Clinics are rushing to get ready, passing out protective gear and training staff, but they lack essentials, including isolation units, needed to fight Ebola. Given the problems at the Texas hospital where Thomas Eric Duncan died and two nurses were diagnosed with the virus, experts say an Ebola case at a clinic or smaller hospital could have been worse.

“That would be an even less controlled situation,” said Dr. David Weber, a disease specialist with the University of North Carolina. “The likelihood for that is so remote that they may never have thought about that.”

That’s changed recently as the Urgent Care Association of America sent emails to its roughly 6,400 members asking them to send suspected Ebola cases to hospitals for treatment.

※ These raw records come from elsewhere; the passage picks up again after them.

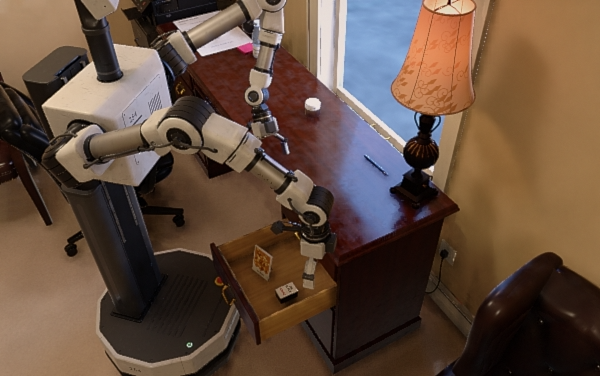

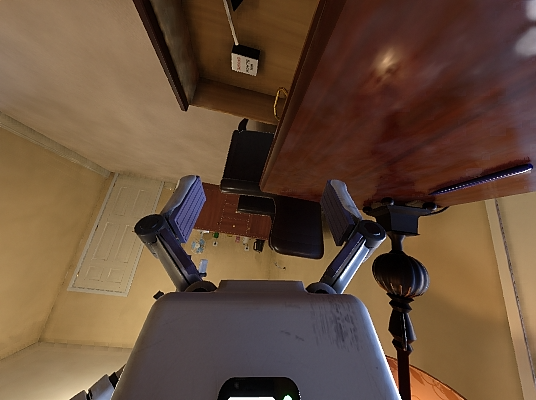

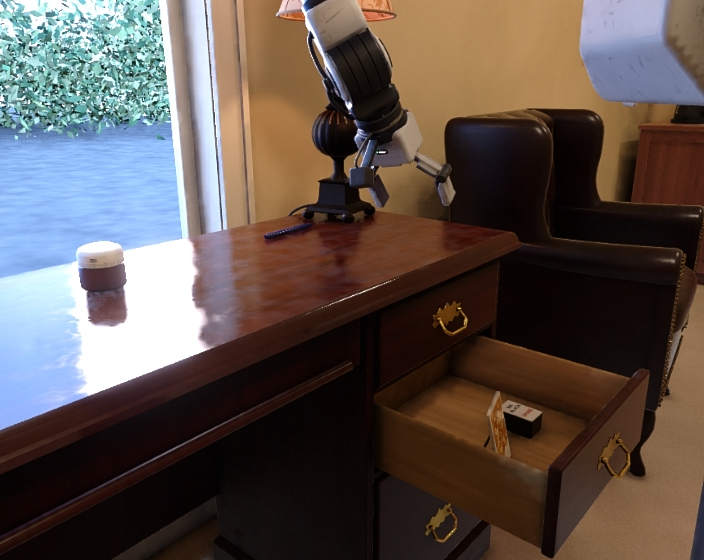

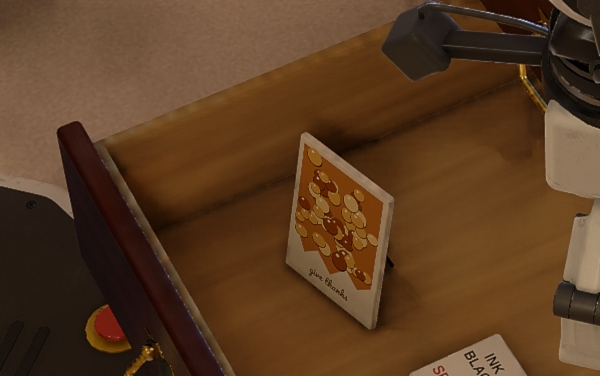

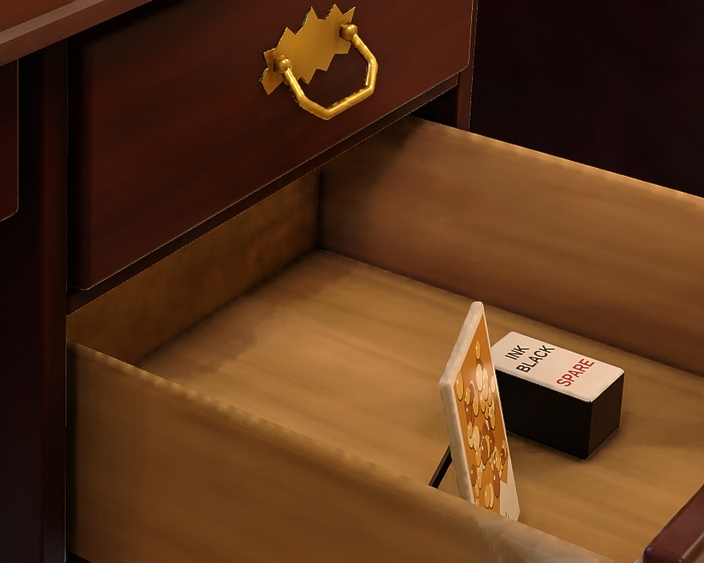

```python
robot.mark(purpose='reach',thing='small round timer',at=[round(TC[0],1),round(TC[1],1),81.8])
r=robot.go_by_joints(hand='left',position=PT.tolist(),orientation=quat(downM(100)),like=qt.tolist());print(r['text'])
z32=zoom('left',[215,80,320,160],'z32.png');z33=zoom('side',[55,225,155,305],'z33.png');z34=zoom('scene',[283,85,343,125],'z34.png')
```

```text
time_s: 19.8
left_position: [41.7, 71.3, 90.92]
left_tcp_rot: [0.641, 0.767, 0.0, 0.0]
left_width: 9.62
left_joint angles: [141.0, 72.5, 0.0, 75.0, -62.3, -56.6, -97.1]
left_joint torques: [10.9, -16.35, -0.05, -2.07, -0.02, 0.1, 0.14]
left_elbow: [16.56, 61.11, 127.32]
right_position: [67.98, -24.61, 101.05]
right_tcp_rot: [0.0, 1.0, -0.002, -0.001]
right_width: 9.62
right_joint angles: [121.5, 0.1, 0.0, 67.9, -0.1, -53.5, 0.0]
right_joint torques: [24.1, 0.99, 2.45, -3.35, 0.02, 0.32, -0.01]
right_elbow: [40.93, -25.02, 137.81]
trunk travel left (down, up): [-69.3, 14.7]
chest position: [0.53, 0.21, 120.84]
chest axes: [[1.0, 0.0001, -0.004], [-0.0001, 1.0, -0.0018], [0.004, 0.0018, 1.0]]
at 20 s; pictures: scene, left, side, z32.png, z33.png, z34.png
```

If someone has a fever, headache or other flu-like symptoms and has been in an Ebola hot spot, clinics have been told to contain that patient in a single room, call public health officials and contact a hospital for transportation as quickly as possible, per Centers for Disease Control and Prevention guidelines.

The CDC says Ebola isn’t contagious until symptoms appear and isn’t spread through the air; people catch it by direct contact with a sick person’s bodily fluids, such as blood or vomit.

CDC Director Tom Frieden said the agency is bolstering training nationwide on how to respond to an Ebola case.

As U.S. health care has become more complex with retail clinics, urgent-care centers, work-site clinics and even online clinics, it’s also become a challenge to ensure that everyone strictly follows protocol. But that’s not necessarily a bad thing, said Dr. Tom Zweng of Novant Health, an urgent-care system based in North Carolina.

“This is not an exercise in futility,” he said. “This is preparing staff in safe practices. It may be Ebola today, but tomorrow there may be another communicable disease that we don’t even know about. This is about taking health care in this country to the next level.”